Il y avait trois grandes vedettes qui s’annonçaient vers la fin de votre carrière. La première, c’était Roger Claesen.
"Il était de Visé, comme moi. On s’entendait bien, même s’il était au Standard. Un vrai bon camarade. Et pourtant, je ne buvais jamais et lui (rires) ... Il connaissait bien le Carré à Liège hein. Et c’était un très bon attaquant."
Il y avait aussi Paul Van Himst.
"Il était fort mais c’était un casse-pieds…"
Aline : "Van Himst se laissait tomber dans le rectangle sans qu’on le touche. Et Théo n’acceptait pas ça."
"Oui, il m’a déjà bien eu. Sans que je ne le touche sur une sortie, il s’écroulait et penalty. Maintenant, tous les joueurs font ça mais à l’époque, ça n’existait pas. Il y avait quelques rares gars, genre Van Himst, qui faisaient ça."

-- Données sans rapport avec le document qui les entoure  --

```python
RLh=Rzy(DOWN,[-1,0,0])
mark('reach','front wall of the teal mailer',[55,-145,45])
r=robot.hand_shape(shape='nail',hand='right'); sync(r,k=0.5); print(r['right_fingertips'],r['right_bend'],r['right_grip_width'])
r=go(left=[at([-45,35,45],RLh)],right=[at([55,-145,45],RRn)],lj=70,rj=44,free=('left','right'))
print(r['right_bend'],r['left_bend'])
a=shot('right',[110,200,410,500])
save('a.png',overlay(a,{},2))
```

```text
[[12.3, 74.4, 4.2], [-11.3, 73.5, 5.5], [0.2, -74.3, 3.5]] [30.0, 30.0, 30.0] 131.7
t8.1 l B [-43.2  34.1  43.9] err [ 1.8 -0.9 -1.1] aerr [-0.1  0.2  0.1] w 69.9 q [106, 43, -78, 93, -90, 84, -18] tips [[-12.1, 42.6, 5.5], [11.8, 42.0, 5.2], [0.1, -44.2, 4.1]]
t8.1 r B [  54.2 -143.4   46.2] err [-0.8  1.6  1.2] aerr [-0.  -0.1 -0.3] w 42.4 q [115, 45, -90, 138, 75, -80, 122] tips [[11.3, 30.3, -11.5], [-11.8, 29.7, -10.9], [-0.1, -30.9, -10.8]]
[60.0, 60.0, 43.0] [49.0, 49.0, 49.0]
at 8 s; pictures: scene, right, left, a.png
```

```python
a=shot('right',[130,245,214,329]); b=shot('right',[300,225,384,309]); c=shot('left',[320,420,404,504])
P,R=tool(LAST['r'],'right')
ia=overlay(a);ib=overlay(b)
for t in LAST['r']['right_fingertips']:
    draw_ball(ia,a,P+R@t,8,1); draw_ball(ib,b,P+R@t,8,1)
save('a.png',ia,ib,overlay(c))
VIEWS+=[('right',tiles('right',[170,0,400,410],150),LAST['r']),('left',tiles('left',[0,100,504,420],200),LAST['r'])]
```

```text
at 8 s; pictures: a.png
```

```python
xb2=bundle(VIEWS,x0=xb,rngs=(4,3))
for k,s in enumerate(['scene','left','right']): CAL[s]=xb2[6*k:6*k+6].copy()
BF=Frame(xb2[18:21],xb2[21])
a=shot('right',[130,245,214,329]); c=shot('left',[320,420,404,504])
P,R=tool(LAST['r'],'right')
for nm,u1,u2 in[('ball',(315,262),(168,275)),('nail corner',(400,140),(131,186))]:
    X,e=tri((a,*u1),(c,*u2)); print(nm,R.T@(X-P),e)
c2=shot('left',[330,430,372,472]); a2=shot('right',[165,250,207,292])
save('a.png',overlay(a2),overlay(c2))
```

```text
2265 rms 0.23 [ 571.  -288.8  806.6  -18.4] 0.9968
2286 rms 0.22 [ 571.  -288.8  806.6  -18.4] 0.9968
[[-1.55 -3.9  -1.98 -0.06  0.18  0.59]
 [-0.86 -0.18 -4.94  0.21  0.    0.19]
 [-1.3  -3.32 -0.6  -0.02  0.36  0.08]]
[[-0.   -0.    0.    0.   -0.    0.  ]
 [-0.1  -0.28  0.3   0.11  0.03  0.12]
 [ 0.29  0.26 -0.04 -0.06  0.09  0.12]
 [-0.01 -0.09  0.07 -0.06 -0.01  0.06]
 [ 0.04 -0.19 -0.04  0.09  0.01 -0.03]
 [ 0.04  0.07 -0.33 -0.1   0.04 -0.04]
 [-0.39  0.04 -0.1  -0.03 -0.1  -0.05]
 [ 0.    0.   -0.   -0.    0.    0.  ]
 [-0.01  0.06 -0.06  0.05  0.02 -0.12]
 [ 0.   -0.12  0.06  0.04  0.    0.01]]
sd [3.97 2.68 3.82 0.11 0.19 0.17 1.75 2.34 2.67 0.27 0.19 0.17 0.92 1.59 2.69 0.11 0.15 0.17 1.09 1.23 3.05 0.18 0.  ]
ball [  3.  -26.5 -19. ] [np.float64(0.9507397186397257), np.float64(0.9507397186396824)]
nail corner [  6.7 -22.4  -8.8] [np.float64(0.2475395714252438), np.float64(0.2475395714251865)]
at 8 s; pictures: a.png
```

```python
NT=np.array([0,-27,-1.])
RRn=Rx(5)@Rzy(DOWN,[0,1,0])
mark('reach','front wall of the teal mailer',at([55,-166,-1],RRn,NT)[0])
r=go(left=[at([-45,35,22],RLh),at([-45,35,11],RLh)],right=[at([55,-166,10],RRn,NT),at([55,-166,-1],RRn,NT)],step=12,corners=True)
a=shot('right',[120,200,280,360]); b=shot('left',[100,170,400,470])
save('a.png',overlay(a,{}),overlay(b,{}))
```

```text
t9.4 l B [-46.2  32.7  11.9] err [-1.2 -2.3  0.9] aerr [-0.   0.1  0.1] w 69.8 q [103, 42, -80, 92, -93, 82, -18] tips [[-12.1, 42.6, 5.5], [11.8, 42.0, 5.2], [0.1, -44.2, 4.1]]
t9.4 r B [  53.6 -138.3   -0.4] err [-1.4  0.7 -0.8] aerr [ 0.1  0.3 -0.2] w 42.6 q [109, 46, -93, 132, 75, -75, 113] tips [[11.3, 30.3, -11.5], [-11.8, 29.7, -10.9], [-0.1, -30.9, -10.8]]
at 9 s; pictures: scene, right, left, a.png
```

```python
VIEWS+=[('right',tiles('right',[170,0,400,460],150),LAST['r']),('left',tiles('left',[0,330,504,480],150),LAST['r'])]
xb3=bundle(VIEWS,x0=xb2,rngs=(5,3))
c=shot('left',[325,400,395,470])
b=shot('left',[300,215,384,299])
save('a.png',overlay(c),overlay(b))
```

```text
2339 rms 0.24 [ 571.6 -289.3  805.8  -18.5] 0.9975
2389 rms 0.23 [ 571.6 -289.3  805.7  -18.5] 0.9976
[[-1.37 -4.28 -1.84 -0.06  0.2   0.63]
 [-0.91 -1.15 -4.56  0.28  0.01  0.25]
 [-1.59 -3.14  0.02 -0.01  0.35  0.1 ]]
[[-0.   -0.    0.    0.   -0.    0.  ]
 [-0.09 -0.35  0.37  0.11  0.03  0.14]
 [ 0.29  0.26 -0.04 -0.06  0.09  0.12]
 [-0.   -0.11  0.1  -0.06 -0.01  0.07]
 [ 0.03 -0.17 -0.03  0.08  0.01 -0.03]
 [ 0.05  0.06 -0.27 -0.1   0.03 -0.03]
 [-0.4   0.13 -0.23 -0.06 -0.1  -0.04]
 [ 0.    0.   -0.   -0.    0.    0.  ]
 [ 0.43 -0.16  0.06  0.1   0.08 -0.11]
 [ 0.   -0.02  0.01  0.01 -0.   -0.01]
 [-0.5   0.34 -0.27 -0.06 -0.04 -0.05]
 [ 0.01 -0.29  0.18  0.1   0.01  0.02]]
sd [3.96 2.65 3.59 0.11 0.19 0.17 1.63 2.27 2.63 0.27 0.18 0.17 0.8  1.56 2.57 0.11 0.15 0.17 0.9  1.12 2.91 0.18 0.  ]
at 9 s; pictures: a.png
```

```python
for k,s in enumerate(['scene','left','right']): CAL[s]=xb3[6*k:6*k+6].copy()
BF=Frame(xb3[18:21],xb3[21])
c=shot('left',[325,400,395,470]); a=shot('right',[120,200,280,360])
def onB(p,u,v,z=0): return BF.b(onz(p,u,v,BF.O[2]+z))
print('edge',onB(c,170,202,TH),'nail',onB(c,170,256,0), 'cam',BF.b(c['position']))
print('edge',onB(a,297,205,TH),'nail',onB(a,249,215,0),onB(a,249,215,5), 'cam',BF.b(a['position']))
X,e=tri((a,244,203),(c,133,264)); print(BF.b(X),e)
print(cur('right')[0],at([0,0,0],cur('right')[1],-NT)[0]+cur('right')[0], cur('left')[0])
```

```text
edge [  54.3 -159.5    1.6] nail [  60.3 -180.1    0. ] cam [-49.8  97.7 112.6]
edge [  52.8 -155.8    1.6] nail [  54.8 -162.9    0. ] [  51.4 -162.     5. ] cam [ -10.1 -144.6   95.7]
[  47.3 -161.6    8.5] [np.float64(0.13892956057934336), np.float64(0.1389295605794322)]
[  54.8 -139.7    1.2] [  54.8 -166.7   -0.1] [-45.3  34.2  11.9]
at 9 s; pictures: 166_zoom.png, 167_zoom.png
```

Et enfin, Wilfried Van Moer.
"Un bon joueur au milieu. Pour cette époque-là en tout cas. Pareil avec Rik Coppens que j’ai eu comme équipier chez les Diables. Je me demande parfois si tous ces bons joueurs de l’époque auraient pu jouer dans le football de maintenant. On accroche beaucoup plus, on tire le maillot… C’est tout juste si tu ne reçois pas un coup de poing à chaque duel de la tête. C’était beaucoup plus respectueux à mon époque."
Vous prenez du plaisir à suivre le football actuel ?
"Je regarde tous les matchs mais ça m’énerve des fois. Déjà, je n’arrive pas à suivre avec ces joueurs qui changent d’équipe tout le temps. D’une année à l’autre, les clubs changent la moitié du noyau et on ne s’y retrouve plus. De notre temps, on était dans un club et on ne savait pas partir. Tu pouvais danser sur ta tête, tu restais tant que le club n’était pas d’accord. L’amour du maillot a disparu aujourd’hui. Moi, quand le CS Verviers a disparu, j’avais mal au cœur."
Qu’est-ce qui vous énerve aussi ?
"Il y a une autre mentalité que celle que je connaissais. C’était des amis qui jouaient ensemble. Maintenant, j’ai l’impression que certains joueurs évitent certains de leurs équipiers, même s’ils sont démarqués. Il y a beaucoup d’individualisme. L’argent a changé beaucoup de choses, je crois. C’est devenu un business. Je n’ai pas gagné beaucoup d’argent mais je me suis sans doute beaucoup plus amusé que les footballeurs de maintenant."